Btw. I also wouldn't argue that westerns can't be noir, especially
with Ed Gorman and I co-editing an upcoming anthology of western noir
stories. (plug ended...)
> "Spillane isn't really hard-boiled because he's too cartoonish."
> Spillane not hard-boiled? Come on! If you don't like him you don't
> like him, but if he's not hard-boiled, water isn't wet.

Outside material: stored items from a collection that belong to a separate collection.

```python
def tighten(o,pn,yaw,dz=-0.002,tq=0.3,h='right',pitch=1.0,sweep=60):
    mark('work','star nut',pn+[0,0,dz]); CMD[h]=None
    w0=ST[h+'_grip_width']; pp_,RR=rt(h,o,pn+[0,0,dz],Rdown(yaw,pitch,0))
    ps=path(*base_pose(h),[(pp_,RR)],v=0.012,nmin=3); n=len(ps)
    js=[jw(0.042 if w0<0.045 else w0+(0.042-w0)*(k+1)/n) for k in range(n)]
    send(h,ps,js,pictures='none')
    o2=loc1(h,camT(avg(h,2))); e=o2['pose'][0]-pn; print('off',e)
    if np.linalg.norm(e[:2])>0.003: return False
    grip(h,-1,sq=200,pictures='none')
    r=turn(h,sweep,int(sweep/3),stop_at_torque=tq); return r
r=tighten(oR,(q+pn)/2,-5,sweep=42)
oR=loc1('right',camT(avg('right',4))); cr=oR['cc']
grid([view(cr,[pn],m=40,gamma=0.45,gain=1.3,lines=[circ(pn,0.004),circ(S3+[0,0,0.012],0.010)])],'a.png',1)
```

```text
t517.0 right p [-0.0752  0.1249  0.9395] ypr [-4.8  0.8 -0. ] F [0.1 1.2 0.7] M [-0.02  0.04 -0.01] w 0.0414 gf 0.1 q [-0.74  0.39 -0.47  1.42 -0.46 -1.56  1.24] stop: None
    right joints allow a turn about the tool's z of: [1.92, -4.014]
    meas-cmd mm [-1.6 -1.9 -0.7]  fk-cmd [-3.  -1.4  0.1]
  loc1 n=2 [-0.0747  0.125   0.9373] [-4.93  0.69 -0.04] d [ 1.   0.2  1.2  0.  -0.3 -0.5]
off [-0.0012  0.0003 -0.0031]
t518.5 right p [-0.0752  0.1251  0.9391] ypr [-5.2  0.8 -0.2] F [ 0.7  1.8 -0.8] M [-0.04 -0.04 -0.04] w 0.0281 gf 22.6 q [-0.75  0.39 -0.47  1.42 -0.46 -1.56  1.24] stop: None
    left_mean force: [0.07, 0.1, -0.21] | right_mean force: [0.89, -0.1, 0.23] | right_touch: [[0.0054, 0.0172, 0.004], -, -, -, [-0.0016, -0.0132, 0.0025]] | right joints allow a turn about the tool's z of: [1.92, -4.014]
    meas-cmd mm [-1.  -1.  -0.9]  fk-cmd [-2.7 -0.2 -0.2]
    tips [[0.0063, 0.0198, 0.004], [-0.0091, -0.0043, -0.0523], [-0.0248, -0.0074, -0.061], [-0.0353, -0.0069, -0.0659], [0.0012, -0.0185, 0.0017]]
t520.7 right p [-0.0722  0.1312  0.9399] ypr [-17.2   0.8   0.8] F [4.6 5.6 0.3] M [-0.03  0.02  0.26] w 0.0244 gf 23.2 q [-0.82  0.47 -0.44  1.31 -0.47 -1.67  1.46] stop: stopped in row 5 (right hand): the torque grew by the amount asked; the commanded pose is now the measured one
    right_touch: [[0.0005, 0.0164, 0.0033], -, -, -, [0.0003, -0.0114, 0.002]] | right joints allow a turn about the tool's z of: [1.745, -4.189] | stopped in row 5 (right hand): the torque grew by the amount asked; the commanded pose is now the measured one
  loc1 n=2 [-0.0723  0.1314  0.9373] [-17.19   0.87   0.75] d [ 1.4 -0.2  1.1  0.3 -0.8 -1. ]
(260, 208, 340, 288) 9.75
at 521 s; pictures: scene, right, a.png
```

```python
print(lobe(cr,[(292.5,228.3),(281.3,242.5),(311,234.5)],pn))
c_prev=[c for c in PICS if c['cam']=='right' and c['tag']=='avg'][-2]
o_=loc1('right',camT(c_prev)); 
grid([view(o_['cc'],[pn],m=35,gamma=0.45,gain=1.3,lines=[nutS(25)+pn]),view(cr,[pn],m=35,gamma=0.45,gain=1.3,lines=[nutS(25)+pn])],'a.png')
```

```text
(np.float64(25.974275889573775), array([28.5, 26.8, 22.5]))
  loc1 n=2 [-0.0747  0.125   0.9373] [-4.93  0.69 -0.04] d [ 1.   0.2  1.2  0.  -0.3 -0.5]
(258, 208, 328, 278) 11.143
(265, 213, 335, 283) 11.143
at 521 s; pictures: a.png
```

I've never argued (nor would I) that Spillane isn't hardboiled. I'm a
fan (just as I am of Hammett, Willeford, Jim Thompson, James M. Cain,
Dan Marlowe, Jonathan Latimer, etc.) --in fact Charles uses a quote of
mine on his Hardcase book.
> Discussing the actual works is, I think, what this list should be
Okay, let's discuss an actual work--I'm currently reading Crimini
published by Bitter Lemon Press, which is a collection of Italian
crime fiction, and it's quite good, several of the stories fit my idea
of noir. I'll be writing more about this when I finish the book, but
I'm finding myself more and more hooked with some of the newer Italian
crime authors--Reasonable Doubts by Gianrico Carofiglio was one of my
favorite reads from last year.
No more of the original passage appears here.